This is 200, Grays Inn Road. The home of The Sunday Times, twenty years ago.
This was my home for nearly 30 years. The Guardian occupied one floor, and this is the newspaper for which I worked continually for a couple of years. The picture editor of The Guardian trained me, a young kid knowing exactly nothing. But he always had faith. I was so green that I didn't know that I could have have used their film, and they would have paid my train fares. So for a couple of years I paid for myself. Saving the Guardian a lot of money, and they never told me what I was entitled to. I wouldn't have cared, I was having my photographs published day after day.
Tthe Sunday Times photographers used the same darkrooms, and eventually their picture editor grabbed me and I began to work for The Sunday Times, having to give up the odd assignment for The Observer. In 1966 Harry Evans had arrived and alsthough he doesn't remember, he sent me to photograph Cassius Clay, soon to be Mohammed Ali. Clay was having a practice bout in Wembley, and all the press were invited. I was the only woman. I was always the only woman. It was that wonderful day I took one of the best photographs of my life. All the press were invited into his dressing room to see him being rubbed down.
However I was forbidden, but he chatted to me later and said he'd never seen a woman photographer before.
In 1968, I joined the staff of the Sunday Times. At that time this newspaper under the leadership of Harold Evans became the best in the world.
To cut the longest story short, as time passed the print unions would disrupt the paper and we never knew whether there would be a paper or not. So Saturday after tense painful Saturday nights, we would all wait listening for the sound of the printing presses. Often there was just nothing. Eventually after ructions and anguish, the management closed us down.
We the journalists were paid all the time the paper was closed. We would go to our meetings, and some of us produced a newspaper for the press so they would know what was happening. Apart form working on our newspaper, I cleared wastepaper baskets.
The stoppage drew all the staff closer together.
After nearly a year, the paper came back.

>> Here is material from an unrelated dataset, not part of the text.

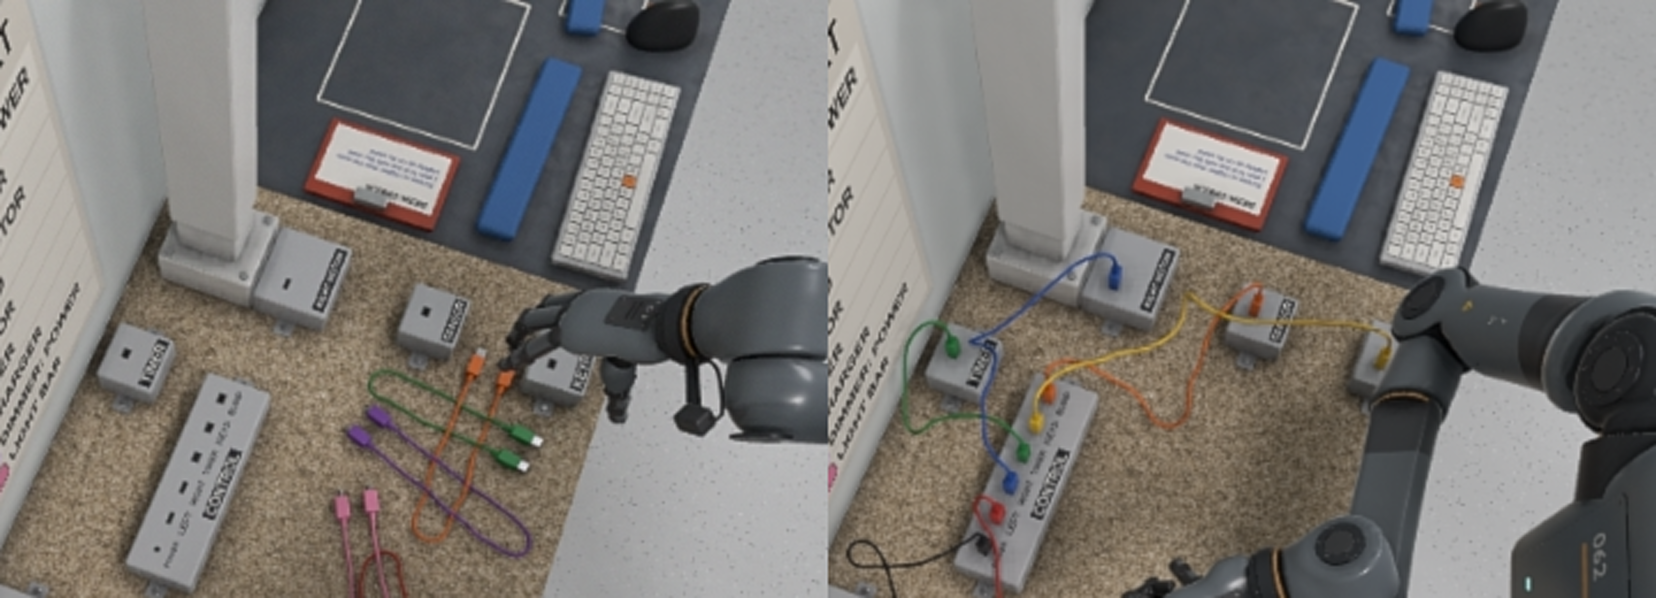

Then the journalists on The Times lead by Paul Routledge, who had been paid throughout the stoppage went on strike.
This was a disaster. Lord Thomson who had been a benevolent proprieter had had enough and we were up for sale.
Everything seems a bit of a blur now, but rumours of an Evans led buy out and a lot of other stories abounded and speaking for myself it was an agonising time.

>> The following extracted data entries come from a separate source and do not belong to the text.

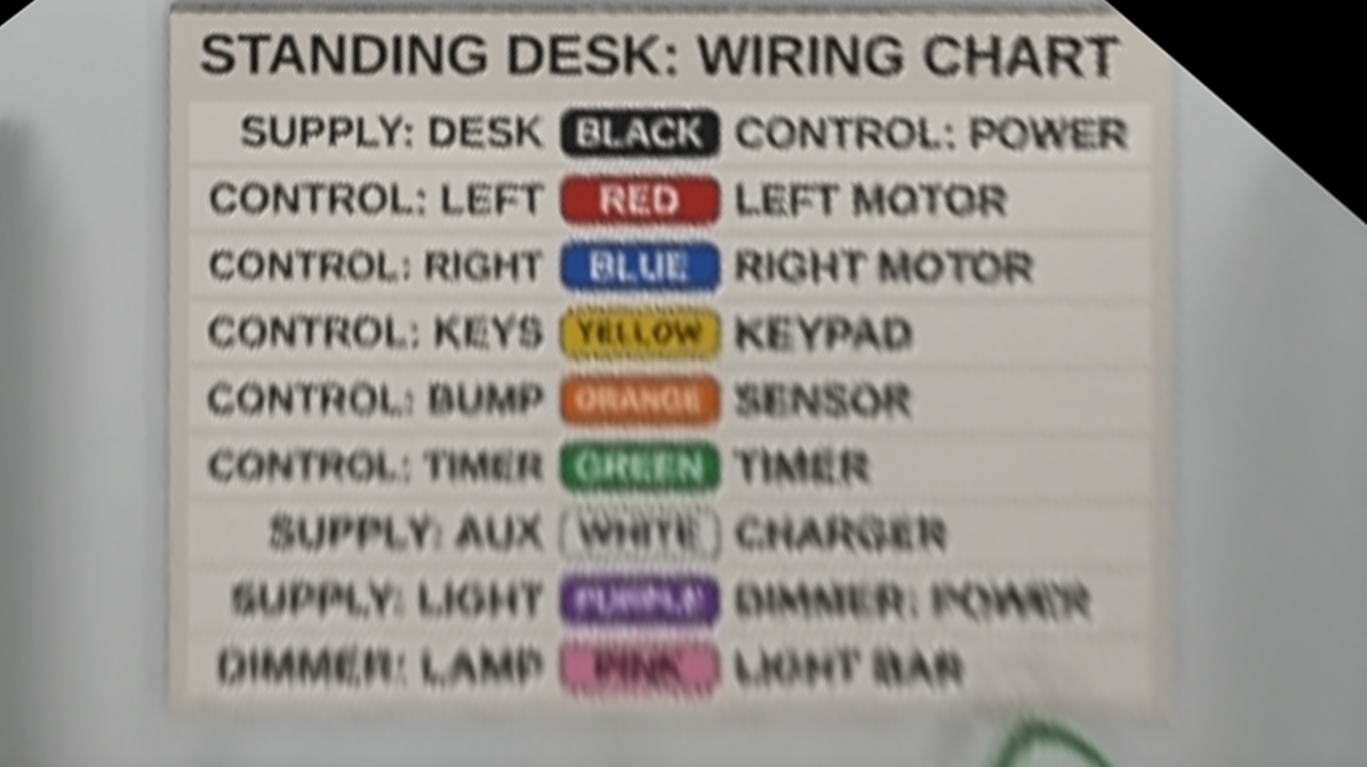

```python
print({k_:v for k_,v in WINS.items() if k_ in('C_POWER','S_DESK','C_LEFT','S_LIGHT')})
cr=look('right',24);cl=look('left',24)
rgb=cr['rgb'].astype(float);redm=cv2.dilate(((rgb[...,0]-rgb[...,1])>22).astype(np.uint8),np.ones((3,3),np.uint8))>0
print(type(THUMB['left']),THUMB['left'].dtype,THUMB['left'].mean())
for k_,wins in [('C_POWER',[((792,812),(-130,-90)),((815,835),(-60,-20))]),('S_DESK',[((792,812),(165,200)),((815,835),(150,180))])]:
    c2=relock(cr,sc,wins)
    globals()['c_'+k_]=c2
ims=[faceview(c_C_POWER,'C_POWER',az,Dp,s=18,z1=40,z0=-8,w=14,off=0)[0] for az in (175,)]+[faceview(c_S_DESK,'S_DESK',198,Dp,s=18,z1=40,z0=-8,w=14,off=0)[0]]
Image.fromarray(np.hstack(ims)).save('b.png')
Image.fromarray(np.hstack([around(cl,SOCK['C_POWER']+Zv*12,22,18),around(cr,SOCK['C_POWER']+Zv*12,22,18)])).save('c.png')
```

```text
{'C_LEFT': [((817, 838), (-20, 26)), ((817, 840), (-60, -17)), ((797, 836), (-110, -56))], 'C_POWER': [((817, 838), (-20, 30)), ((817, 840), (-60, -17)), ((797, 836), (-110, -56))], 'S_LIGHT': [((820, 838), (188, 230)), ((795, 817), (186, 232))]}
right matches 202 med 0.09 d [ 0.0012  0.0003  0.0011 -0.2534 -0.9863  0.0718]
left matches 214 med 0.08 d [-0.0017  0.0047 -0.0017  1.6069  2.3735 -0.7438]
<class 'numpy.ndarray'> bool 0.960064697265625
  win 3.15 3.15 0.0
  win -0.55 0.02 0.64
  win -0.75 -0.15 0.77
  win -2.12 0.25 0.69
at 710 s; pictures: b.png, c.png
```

January 22nd. 1981, I was sent to a press conference. It was hush hush. I arrived early in a large room filled with TV crews from all over the world.....I sat myself in the front row, shaking like a leaf. In walked Rupert Murdoch, The Sunday Times editor Harold Evans, and the Times editor William Rees Mogg.
I was weeping. It was all over. And it was.
Our move to Wapping was a nightmare, and even now I can't talk about the riots, the coffins arriving at various homes, a lot of journalists left. But I stayed.
Our building was sold, and before it was vacated I went in with a pile of huge industrial pens...felt tipped..in black and red...and drew weeping hearts over every white wall, writing silly loving words.
One day on the way to Wapping, passing our building in Grays Inn Road, I saw it was being knocked down, I stopped and took this photograph.
200 Grays Inn Road is now home to ITN, Channel 4 News, Channel 5 News.
P.S . When Harry Evans saw my photographs of the press conference, when it was announced that Murdoch had purchased The Sunday Times, he told me to hide them as they could not be published or even seen as they said something which could be detrimental !!
Murdoch was very clever, he knew Wapping was was his guarded secret and he moved Harry away from The Sunday Times, to edit The Times, therebye isolating him away from his loyal army so there would be no possibility of Evans and us refusing to go.
After a few years, Murdoch sacked Harry, and he(Harry Evans) scrawled a note to me, written on the way to Heathrow, (which I still have)....saying it was my photographs which foretold the awful truth....and please could he have them. So I posted them to New York. where he was living.
About 18 months later, when Andrew Neil was editing our paper, I telephoned the newsroom at The Sunday Times late Saturday night as I wanted to know if a particular photo had been used.
The answer shocked me to the core "We are all stunned because there is a huge photograph of yours right over the front page of The Observer, which was publishing the first extract of Harry's book, "Good Times Bad Times." I nearly fainted. I though I'd get sacked, but I didn't.
The Sunday Times sent The Obsever a huge bill, and the Observer's picture editor took me out to lunch !!
This particular photograph is now framed in Harry's office in New York ! It is also on my website.